From a theoretical perspective, the findings reinforce and extend legitimacy and stakeholder theories by demonstrating that legitimacy-building and stakeholder engagement are conditional on the communication environment. Visual-based platforms enable firms to convey CSR activities in a more tangible, credible, and socially visible manner, thereby strengthening legitimacy signals and stakeholder endorsement. At the same time, the absence of significant effects on certain platforms underscores that not all forms of digital engagement translate into economic value, suggesting important boundary conditions for both theories in digital contexts.
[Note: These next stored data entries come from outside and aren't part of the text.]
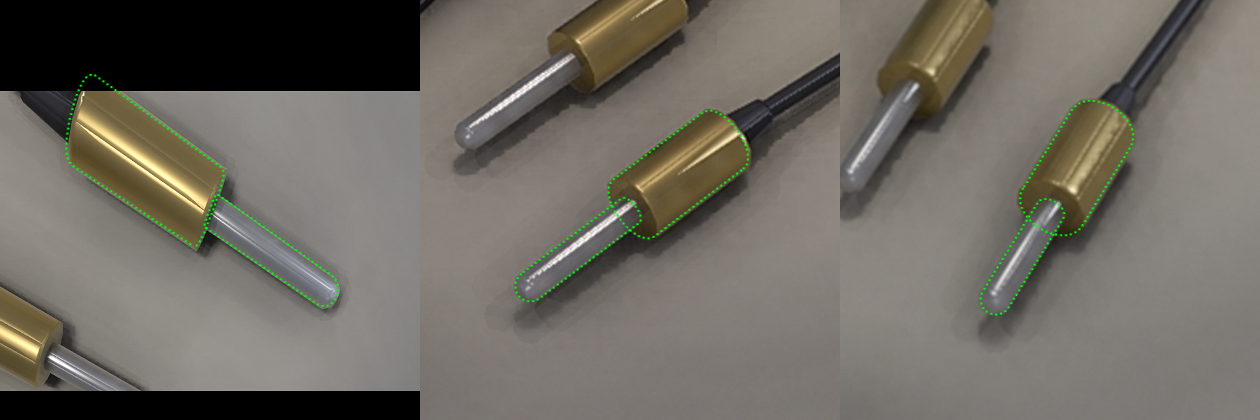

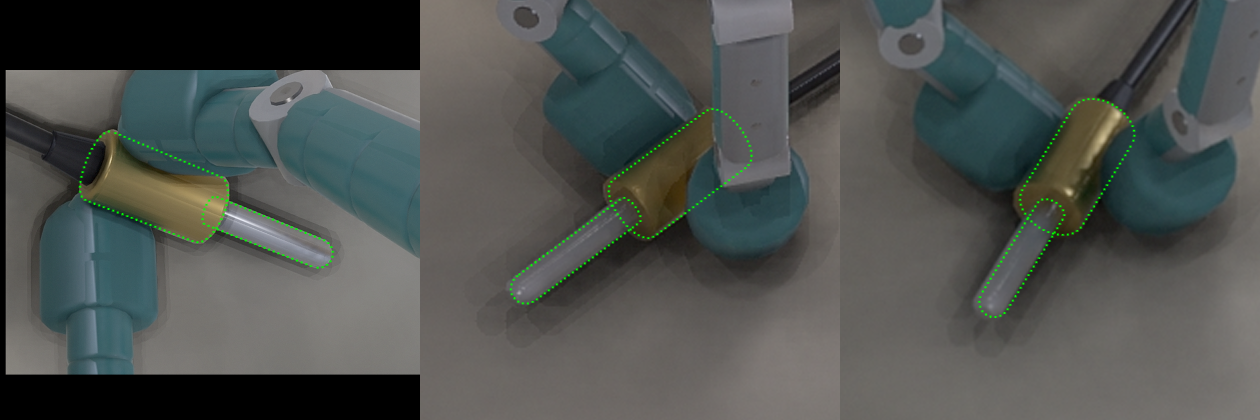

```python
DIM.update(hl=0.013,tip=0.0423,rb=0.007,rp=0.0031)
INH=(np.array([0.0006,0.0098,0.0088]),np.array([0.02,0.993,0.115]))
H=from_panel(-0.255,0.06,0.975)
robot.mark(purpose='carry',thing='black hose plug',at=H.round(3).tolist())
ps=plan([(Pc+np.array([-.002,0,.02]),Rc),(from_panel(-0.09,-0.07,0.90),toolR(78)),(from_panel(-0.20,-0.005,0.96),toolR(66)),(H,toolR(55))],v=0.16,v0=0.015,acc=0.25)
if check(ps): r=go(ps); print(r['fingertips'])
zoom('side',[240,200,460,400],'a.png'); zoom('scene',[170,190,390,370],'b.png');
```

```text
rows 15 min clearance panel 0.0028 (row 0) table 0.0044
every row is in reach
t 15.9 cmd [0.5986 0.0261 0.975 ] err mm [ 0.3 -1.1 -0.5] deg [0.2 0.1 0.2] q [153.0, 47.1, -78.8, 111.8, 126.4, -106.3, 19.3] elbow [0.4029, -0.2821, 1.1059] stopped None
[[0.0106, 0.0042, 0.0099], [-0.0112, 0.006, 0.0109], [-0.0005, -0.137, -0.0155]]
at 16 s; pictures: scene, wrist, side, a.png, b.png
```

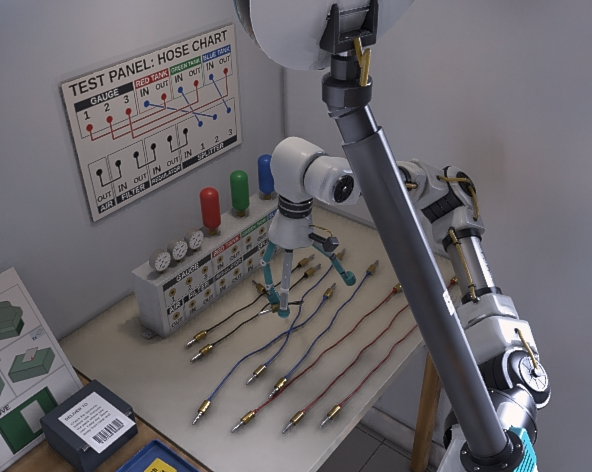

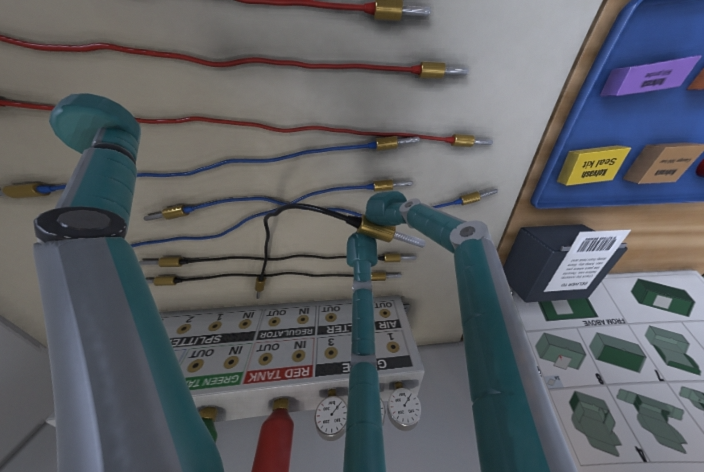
From a practical standpoint, this study offers important implications for managers and communication strategists. The findings indicate that firms should move beyond a one-size-fits-all approach to social media and align their CSR communication strategies with platform-specific engagement dynamics and sector characteristics. In emerging markets such as Indonesia, where digital engagement is increasingly mobile and visually oriented, image- and video-based platforms—particularly Instagram and YouTube—play a crucial role in enhancing corporate reputation and financial performance. Consumer-oriented sectors, including retail, consumer goods, and hospitality, are therefore encouraged to prioritize visually rich CSR content such as storytelling posts, short videos, and community-focused narratives that foster meaningful stakeholder interaction. In contrast, firms operating in B2B, industrial, infrastructure, and financial sectors may benefit more from selective, credibility-driven CSR communication on platforms such as Twitter and Facebook, focusing on governance practices, sustainability commitments, and risk management disclosures. Overall, aligning CSR content strategies with both platform characteristics and sector-specific stakeholder expectations is essential for maximizing the economic value of social media-based stakeholder engagement.